Guest column: Stealing quiet in the pines

Published 6:00 am Thursday, February 6, 2025

If you’re looking for a sno-park with easy access from decently maintained roads and more solitude than anything on the Cascades Lakes Highway, wait for a good snowfall in the Ochocos and then make your way to Bandit Springs.

Located between Prineville and Mitchell directly off of Highway 26, this sno-park parking lot will fit just over a dozen cars, and you don’t need a four-wheel drive or high-clearance vehicle to reach it.

Bandit Springs Sno-park provides access to the most diverse network of cross-country ski and snowshoe trails on the Ochoco National Forest. With trail ratings ranging from easy to most difficult, skiers of any skill level will have options here. The grade of the trails is never steep, making for straightforward and enjoyable cross-country skiing or snowshoeing. You can combine the park’s various small loops to embark on any length of outing you might desire.

The Ponderosa Loop Trail delivers on the promise of its name, as it winds through a mature forest with beautiful ponderosa pines punctuating every twist and bend in the route.

Ponderosas are well-known for their resistance to low-intensity fires. These stately trees have served a variety of practical, medicinal, and ceremonial functions for Indigenous people, who consumed the seeds and sweet inner bark and boiled the needles into a solution to treat coughs and fevers, among other uses. The authors at the Institute for American Indian Studies specifically note that the Paiute used a poultice of dried chewed pitch to treat boils. People have also used Ponderosa needles and roots for baskets, cut the limbs and branches for firewood and building material, and carved the trunks into canoes.

Home to many wildlife species

In its 850,000-plus acres, the Ochoco National Forest holds a diverse array of ecosystems, including sagebrush plateaus, groves of old-growth trees, and seasonal and perennial streams. As an environmental watchdog, a core tenet of Central Oregon LandWatch’s forest work is ensuring that the public lands in our region are managed with an eye to the future and a focus on conservation. LandWatch keeps a close eye on projects proposed in the Ochoco National Forest and we advocate for preserving our wild lands for their broad range of values. Today, the large trees in the Mill Creek Wilderness, near Bandit Springs, remain standing thanks to LandWatch’s advocacy and sound decisions made by the U.S. Forest Service.

The various rich ecosystems of the Ochocos — the westernmost part of the Blue Mountains — provide safe habitat for at least 375 different species of reptiles, amphibians, birds, and mammals. Elk and mule deer browse in its meadows, while mountain lions and black bears amble amidst the rocky ridgelines and redband trout and steelhead spawn in the forest’s freshwater creeks.

Elk and deer are now in their winter range — lower elevations with minimal snow cover where they can find vegetation for forage, hiding cover, and protection from the weather. (To avoid disrupting these species when they are vulnerable to expending too much energy, it’s imperative to observe the winter range closures that start on Dec. 1 each year and prohibit motor vehicle use in various areas within the forest.) You won’t encounter any black bears as they are hibernating, hidden deep in their dens.
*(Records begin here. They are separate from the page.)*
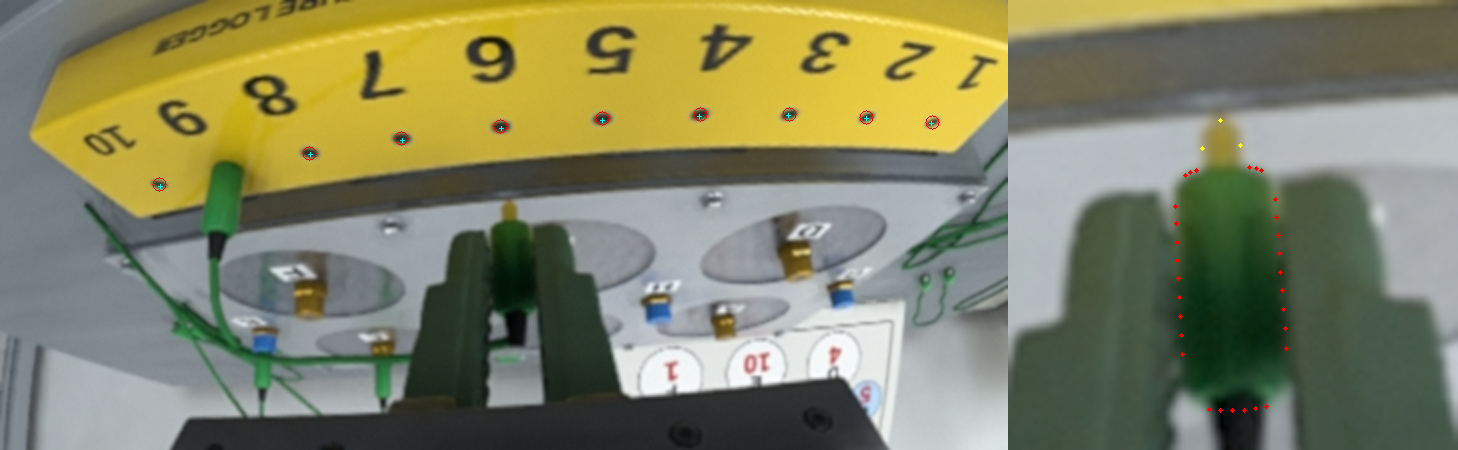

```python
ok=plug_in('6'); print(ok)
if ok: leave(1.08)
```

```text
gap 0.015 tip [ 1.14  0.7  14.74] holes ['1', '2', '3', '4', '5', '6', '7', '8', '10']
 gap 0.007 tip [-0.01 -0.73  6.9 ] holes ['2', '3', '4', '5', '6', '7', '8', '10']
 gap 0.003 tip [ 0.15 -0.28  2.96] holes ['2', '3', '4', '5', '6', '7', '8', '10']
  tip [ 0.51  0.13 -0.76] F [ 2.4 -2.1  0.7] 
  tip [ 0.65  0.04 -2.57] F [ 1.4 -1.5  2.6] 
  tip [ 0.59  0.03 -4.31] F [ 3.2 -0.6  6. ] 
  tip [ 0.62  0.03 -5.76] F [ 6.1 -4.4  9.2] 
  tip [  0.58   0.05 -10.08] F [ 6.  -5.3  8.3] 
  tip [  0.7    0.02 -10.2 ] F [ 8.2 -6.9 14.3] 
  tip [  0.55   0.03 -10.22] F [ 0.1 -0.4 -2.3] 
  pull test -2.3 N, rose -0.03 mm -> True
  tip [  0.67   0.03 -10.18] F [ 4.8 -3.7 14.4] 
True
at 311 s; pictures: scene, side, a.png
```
And the mountain lions are far too secretive to be seen, although seemingly every other feature in this area is named for them: Cougar Creek, Cougar Rock, Cougar Butte, Wildcat Trail.
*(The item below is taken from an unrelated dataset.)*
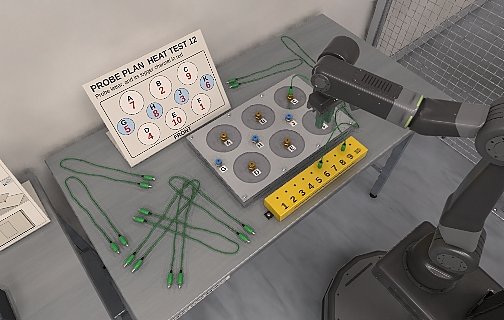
What you will encounter in the sno-park in winter are the signs of animals that are still moving through the area, with coyotes and rabbits leaving their scat on the trail and their tracks visible in freshly fallen snow. And, with luck and patience, you could see some of the many bird species that thrive in the Ochocos and are present year-round in this area, including nuthatches, chickadees, dark-eyed juncos, northern flickers, red-tailed hawks, pileated woodpeckers and goshawks.

Good year-round

When venturing out in winter, it’s wisest to have a plan to be back to your vehicle well before the daylight begins to fade. That is easy to achieve on the short loops in this area; before long, you’ll be looping back to your starting point.

A great choice for a quiet winter day with fresh snow, the trails at Bandit Springs Sno-park can also be enjoyed in different ways throughout the year. In the spring, these short trails would offer a perfect leg stretch on the way to or from Sutton Mountain and the Painted Hills. In May or June, you could stop here to hunt for morel mushrooms. Later in the summer, you could get in a quick mountain bike ride en route to a campsite deeper into the Ochocos.
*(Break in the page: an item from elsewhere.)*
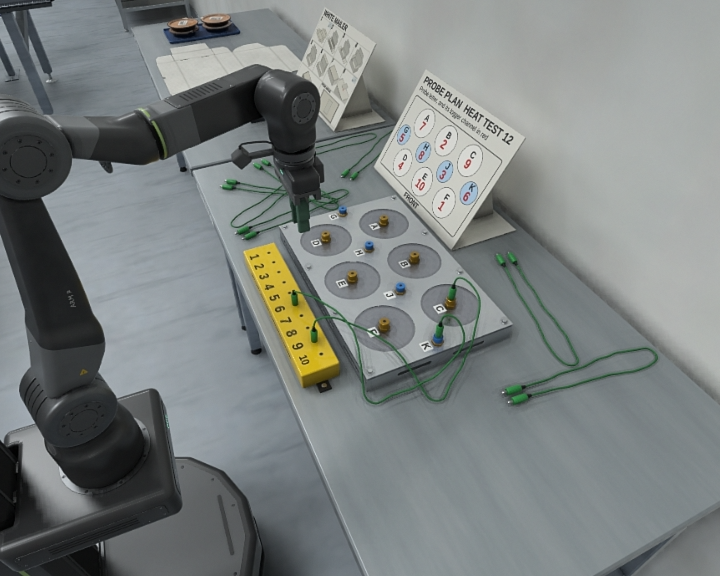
Getting there: From Prineville, head east for approximately 27 miles on Highway 26. This site is located on the left side of the road one mile west of the Ochoco Divide Summit, about a half mile north of Marks Creek Sled Hill and about three-quarters of a mile south of Ochoco Divide Sno-Park.

All sno-parks on the Ochoco National Forest require a valid Oregon State Sno-Park Permit from Nov. 15 through April 30.